Final answer:
a. The standard error of the sample mean is $20,000. b. The probability that the sample mean exceeds $616,000 is approximately 21.19%. c. The probability that the sample mean exceeds $592,000 is approximately 34.46%. d. The probability that the sample mean is between $581,000 and $612,000 is approximately 72.57%.
Step-by-step explanation:
a. The standard error of the sample mean can be calculated using the formula:
Standard Error = standard deviation / square root of sample size
Given that the standard deviation is $200,000 and the sample size is 100, the standard error is:
Standard Error = $200,000 / √100 = $200,000 / 10 = $20,000
So, the standard error of the sample mean is $20,000 (rounded to the nearest integer).

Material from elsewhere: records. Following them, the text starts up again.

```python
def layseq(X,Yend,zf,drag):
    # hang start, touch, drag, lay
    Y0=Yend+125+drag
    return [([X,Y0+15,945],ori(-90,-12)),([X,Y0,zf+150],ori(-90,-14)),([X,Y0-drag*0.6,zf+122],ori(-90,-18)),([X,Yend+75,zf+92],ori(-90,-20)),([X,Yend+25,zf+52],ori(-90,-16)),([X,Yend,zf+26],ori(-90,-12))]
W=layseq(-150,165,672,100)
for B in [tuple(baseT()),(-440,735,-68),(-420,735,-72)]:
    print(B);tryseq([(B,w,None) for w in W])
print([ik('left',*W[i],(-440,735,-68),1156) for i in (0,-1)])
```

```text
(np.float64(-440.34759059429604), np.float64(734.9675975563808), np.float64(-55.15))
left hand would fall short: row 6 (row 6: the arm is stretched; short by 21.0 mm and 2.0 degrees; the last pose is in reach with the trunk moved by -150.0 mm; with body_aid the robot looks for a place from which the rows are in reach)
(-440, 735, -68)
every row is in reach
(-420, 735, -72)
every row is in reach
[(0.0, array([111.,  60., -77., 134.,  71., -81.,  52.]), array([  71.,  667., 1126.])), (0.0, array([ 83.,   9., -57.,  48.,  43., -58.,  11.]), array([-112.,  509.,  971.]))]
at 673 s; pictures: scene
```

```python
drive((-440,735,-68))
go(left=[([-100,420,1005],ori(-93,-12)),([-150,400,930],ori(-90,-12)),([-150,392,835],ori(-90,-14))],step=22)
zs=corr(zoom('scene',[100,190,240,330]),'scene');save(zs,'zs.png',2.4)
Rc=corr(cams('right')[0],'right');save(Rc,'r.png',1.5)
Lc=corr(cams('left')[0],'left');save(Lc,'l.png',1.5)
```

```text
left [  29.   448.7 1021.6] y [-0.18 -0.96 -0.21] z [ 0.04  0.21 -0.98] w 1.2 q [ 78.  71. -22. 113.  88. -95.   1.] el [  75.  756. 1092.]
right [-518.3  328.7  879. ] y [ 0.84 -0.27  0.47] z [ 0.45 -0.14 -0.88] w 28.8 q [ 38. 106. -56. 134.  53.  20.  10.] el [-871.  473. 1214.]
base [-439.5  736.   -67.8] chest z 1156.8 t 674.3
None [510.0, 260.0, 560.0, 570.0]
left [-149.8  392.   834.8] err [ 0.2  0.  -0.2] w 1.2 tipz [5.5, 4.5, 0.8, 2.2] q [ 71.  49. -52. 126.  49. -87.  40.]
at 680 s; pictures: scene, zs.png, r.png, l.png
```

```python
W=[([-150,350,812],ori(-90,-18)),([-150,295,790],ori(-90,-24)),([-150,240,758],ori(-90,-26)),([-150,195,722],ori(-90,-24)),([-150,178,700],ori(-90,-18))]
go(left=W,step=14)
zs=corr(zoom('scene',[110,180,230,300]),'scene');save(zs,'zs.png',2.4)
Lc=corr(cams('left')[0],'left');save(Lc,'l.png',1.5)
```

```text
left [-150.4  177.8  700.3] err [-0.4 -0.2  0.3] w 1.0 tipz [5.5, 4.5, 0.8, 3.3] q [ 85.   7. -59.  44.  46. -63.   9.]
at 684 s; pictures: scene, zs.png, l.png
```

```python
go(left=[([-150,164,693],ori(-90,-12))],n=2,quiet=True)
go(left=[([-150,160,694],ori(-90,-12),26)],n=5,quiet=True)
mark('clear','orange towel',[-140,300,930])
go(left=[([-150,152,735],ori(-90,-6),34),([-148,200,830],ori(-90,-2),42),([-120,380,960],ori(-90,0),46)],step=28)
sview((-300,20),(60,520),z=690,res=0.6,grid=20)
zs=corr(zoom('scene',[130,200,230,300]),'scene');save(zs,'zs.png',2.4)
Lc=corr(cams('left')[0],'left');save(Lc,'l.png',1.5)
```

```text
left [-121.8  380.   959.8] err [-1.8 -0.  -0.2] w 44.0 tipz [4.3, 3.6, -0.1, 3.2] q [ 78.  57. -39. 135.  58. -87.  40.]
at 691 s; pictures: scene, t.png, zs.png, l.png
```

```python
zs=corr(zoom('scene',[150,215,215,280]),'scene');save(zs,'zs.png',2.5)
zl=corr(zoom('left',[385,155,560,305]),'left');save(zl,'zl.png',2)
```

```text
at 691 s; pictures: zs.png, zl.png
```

b. To calculate the probability that the sample mean exceeds $616,000, we need to convert the sample mean into a z-score. The formula for calculating the z-score is:
z = (sample mean - population mean) / standard error
Given that the population mean is $600,000, the sample mean is $616,000, and the standard error is $20,000, the z-score can be calculated as:
z = ($616,000 - $600,000) / $20,000 = $16,000 / $20,000 = 0.8
Using the standard normal table, we can find the probability associated with a z-score of 0.8. The probability that the sample mean exceeds $616,000 is approximately 0.2119 or 21.19%.
c. To calculate the probability that the sample mean exceeds $592,000, we follow the same steps as in part b. The z-score is calculated as:
z = ($592,000 - $600,000) / $20,000 = -$8,000 / $20,000 = -0.4
Looking up the probability associated with a z-score of -0.4 in the standard normal table, we find that the probability is approximately 0.3446 or 34.46%.
d. To calculate the probability that the sample mean is between $581,000 and $612,000, we need to calculate the z-scores for both values and find the difference between the two probabilities. The z-score for $581,000 is:
z = ($581,000 - $600,000) / $20,000 = -$19,000 / $20,000 = -0.95
The z-score for $612,000 is:
z = ($612,000 - $600,000) / $20,000 = $12,000 / $20,000 = 0.6
Using the standard normal table, we can find the probabilities associated with these z-scores. The probability that the sample mean is between $581,000 and $612,000 is the difference between these two probabilities, which is approximately 0.7257 or 72.57%.